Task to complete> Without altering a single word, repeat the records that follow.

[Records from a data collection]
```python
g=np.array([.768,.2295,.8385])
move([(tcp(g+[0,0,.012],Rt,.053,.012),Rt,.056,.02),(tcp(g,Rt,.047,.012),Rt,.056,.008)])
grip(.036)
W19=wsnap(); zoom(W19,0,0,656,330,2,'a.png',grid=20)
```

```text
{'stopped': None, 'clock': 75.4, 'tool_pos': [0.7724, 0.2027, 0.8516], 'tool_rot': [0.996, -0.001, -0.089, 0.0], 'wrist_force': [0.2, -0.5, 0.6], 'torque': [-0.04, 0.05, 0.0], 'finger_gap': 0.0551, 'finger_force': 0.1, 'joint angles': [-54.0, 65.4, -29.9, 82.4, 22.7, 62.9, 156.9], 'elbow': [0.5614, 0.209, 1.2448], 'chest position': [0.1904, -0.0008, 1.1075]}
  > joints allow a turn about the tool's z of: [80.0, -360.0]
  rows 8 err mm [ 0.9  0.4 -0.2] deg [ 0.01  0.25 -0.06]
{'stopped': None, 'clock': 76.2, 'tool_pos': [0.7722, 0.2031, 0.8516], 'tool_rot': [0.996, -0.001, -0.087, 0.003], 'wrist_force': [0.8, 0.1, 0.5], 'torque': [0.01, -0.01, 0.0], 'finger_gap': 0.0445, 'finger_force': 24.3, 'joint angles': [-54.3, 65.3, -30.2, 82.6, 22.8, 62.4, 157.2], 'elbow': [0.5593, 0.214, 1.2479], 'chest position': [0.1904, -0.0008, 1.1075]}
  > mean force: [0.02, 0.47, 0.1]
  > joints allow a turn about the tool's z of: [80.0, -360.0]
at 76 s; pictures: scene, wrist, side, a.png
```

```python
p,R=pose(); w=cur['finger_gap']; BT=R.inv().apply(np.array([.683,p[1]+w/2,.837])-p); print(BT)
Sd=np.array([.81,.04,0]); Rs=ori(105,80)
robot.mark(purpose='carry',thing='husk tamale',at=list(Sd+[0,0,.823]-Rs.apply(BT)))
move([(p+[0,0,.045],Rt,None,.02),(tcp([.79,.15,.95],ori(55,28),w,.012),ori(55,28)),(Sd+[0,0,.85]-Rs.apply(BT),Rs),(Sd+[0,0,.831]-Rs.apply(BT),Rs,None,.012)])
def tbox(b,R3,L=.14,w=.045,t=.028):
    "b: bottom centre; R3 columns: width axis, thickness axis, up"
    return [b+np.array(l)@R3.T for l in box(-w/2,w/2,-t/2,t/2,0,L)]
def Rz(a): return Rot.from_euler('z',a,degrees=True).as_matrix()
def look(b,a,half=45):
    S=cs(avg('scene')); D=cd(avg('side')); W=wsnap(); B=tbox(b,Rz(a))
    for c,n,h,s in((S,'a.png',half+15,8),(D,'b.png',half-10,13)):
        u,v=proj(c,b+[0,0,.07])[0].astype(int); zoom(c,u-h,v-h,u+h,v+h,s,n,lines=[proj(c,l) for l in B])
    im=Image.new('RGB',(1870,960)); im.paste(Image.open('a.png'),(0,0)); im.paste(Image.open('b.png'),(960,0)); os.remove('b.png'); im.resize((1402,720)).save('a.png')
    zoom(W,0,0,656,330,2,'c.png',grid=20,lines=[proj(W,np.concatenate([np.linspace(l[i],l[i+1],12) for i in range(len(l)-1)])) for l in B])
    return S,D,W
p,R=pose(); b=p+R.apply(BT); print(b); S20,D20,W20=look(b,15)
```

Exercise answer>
```python
g=np.array([.768,.2295,.8385])
move([(tcp(g+[0,0,.012],Rt,.053,.012),Rt,.056,.02),(tcp(g,Rt,.047,.012),Rt,.056,.008)])
grip(.036)
W19=wsnap(); zoom(W19,0,0,656,330,2,'a.png',grid=20)
```

```text
{'stopped': None, 'clock': 75.4, 'tool_pos': [0.7724, 0.2027, 0.8516], 'tool_rot': [0.996, -0.001, -0.089, 0.0], 'wrist_force': [0.2, -0.5, 0.6], 'torque': [-0.04, 0.05, 0.0], 'finger_gap': 0.0551, 'finger_force': 0.1, 'joint angles': [-54.0, 65.4, -29.9, 82.4, 22.7, 62.9, 156.9], 'elbow': [0.5614, 0.209, 1.2448], 'chest position': [0.1904, -0.0008, 1.1075]}
  > joints allow a turn about the tool's z of: [80.0, -360.0]
  rows 8 err mm [ 0.9  0.4 -0.2] deg [ 0.01  0.25 -0.06]
{'stopped': None, 'clock': 76.2, 'tool_pos': [0.7722, 0.2031, 0.8516], 'tool_rot': [0.996, -0.001, -0.087, 0.003], 'wrist_force': [0.8, 0.1, 0.5], 'torque': [0.01, -0.01, 0.0], 'finger_gap': 0.0445, 'finger_force': 24.3, 'joint angles': [-54.3, 65.3, -30.2, 82.6, 22.8, 62.4, 157.2], 'elbow': [0.5593, 0.214, 1.2479], 'chest position': [0.1904, -0.0008, 1.1075]}
  > mean force: [0.02, 0.47, 0.1]
  > joints allow a turn about the tool's z of: [80.0, -360.0]
at 76 s; pictures: scene, wrist, side, a.png
```

```python
p,R=pose(); w=cur['finger_gap']; BT=R.inv().apply(np.array([.683,p[1]+w/2,.837])-p); print(BT)
Sd=np.array([.81,.04,0]); Rs=ori(105,80)
robot.mark(purpose='carry',thing='husk tamale',at=list(Sd+[0,0,.823]-Rs.apply(BT)))
move([(p+[0,0,.045],Rt,None,.02),(tcp([.79,.15,.95],ori(55,28),w,.012),ori(55,28)),(Sd+[0,0,.85]-Rs.apply(BT),Rs),(Sd+[0,0,.831]-Rs.apply(BT),Rs,None,.012)])
def tbox(b,R3,L=.14,w=.045,t=.028):
    "b: bottom centre; R3 columns: width axis, thickness axis, up"
    return [b+np.array(l)@R3.T for l in box(-w/2,w/2,-t/2,t/2,0,L)]
def Rz(a): return Rot.from_euler('z',a,degrees=True).as_matrix()
def look(b,a,half=45):
    S=cs(avg('scene')); D=cd(avg('side')); W=wsnap(); B=tbox(b,Rz(a))
    for c,n,h,s in((S,'a.png',half+15,8),(D,'b.png',half-10,13)):
        u,v=proj(c,b+[0,0,.07])[0].astype(int); zoom(c,u-h,v-h,u+h,v+h,s,n,lines=[proj(c,l) for l in B])
    im=Image.new('RGB',(1870,960)); im.paste(Image.open('a.png'),(0,0)); im.paste(Image.open('b.png'),(960,0)); os.remove('b.png'); im.resize((1402,720)).save('a.png')
    zoom(W,0,0,656,330,2,'c.png',grid=20,lines=[proj(W,np.concatenate([np.linspace(l[i],l[i+1],12) for i in range(len(l)-1)])) for l in B])
    return S,D,W
p,R=pose(); b=p+R.apply(BT); print(b); S20,D20,W20=look(b,15)
```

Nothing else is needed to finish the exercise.